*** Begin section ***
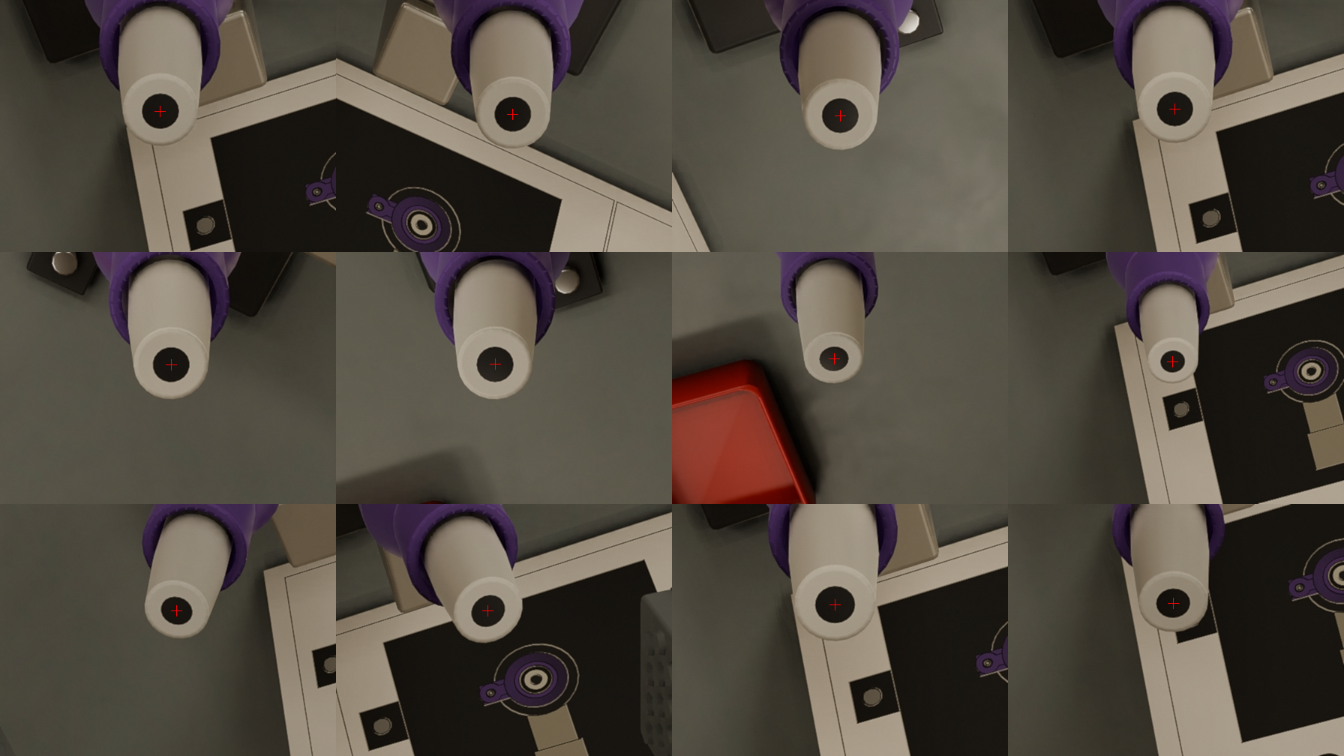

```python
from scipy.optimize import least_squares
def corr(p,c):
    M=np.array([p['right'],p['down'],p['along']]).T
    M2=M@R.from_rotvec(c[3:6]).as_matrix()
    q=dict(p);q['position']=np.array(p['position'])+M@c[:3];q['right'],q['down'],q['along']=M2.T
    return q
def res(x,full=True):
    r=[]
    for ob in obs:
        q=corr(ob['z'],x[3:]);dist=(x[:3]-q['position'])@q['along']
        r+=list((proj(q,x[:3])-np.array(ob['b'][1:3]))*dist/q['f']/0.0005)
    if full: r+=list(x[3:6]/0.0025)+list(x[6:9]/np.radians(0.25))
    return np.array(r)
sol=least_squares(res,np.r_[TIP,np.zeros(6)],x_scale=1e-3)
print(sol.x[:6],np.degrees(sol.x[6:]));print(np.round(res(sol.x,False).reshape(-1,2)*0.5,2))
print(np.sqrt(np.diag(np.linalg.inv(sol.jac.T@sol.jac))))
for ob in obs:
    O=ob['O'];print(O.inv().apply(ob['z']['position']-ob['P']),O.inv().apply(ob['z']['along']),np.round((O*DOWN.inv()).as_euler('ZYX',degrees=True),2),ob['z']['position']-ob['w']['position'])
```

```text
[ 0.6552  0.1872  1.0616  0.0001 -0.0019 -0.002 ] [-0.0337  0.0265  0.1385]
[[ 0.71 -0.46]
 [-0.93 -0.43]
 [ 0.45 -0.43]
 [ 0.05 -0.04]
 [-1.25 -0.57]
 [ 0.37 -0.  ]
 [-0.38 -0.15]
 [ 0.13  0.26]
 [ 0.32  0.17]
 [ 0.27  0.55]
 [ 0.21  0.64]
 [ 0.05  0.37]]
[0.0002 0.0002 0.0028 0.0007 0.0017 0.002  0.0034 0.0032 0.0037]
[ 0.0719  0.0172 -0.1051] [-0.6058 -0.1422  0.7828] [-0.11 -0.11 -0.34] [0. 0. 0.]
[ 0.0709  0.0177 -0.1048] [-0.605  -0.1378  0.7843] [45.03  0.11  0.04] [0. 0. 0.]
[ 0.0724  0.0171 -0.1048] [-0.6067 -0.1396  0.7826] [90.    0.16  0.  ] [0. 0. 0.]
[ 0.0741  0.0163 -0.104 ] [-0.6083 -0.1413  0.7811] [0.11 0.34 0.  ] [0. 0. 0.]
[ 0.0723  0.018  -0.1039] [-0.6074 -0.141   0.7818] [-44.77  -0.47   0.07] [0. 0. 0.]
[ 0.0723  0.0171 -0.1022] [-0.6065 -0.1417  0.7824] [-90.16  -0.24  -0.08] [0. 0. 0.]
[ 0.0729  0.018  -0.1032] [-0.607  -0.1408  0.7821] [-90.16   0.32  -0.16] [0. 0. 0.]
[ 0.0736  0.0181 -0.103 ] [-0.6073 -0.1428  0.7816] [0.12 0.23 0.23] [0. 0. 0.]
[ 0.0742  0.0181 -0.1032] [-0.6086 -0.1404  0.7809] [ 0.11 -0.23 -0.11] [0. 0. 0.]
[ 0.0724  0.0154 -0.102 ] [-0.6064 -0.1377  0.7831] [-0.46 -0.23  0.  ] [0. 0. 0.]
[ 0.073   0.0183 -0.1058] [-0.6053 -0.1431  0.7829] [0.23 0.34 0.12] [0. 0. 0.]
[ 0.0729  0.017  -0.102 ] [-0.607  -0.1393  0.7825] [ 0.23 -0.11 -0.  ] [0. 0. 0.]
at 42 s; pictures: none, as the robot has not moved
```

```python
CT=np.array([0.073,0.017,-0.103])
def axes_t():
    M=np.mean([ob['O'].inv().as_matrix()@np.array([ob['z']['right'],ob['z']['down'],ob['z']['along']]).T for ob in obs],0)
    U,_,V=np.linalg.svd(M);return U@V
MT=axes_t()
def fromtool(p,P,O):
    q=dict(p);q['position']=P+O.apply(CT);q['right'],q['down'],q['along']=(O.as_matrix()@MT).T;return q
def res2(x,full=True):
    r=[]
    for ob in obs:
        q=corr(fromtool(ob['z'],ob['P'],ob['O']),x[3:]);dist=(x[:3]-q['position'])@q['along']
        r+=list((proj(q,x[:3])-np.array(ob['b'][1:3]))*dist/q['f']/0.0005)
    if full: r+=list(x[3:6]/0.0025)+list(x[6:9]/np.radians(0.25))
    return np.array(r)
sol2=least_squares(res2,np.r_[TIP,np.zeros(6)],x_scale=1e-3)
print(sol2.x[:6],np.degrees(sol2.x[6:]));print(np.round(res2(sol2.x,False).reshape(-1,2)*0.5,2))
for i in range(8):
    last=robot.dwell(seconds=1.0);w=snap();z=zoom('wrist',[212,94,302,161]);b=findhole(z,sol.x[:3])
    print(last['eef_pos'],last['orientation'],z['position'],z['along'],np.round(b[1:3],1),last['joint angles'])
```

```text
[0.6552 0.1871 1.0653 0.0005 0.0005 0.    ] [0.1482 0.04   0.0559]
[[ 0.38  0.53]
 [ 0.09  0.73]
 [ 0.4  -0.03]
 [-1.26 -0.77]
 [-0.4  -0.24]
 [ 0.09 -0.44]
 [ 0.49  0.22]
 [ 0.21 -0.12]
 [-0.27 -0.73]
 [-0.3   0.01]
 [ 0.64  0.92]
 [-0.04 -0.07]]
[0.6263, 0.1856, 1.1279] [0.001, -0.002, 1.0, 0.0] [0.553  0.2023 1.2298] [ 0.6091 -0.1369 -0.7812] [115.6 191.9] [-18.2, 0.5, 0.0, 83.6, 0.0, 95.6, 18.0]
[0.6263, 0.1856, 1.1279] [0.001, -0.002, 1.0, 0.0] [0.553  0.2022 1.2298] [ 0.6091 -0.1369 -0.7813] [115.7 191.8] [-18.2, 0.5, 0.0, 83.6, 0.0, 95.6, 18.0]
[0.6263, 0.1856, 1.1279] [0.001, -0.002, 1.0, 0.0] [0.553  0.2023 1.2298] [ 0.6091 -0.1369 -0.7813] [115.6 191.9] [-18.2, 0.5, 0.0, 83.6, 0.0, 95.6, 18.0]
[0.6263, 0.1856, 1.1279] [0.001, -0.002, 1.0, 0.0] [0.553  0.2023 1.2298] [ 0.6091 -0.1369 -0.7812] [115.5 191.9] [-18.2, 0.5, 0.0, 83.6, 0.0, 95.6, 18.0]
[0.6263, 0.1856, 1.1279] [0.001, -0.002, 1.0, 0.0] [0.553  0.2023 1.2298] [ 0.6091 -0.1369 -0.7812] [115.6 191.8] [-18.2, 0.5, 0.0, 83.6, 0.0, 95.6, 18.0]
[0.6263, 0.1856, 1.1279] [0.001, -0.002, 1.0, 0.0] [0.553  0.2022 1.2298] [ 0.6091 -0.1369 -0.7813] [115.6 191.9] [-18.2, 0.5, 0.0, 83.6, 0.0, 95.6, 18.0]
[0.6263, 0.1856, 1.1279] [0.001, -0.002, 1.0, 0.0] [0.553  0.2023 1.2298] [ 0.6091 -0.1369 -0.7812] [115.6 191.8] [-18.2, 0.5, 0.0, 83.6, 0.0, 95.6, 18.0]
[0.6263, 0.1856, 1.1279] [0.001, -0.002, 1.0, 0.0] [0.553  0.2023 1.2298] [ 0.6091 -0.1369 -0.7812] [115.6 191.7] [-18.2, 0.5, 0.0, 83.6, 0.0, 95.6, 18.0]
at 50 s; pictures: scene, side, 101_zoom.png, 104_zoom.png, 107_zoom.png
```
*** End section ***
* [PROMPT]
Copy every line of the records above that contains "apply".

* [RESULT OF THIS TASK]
    O=ob['O'];print(O.inv().apply(ob['z']['position']-ob['P']),O.inv().apply(ob['z']['along']),np.round((O*DOWN.inv()).as_euler('ZYX',degrees=True),2),ob['z']['position']-ob['w']['position'])
    q=dict(p);q['position']=P+O.apply(CT);q['right'],q['down'],q['along']=(O.as_matrix()@MT).T;return q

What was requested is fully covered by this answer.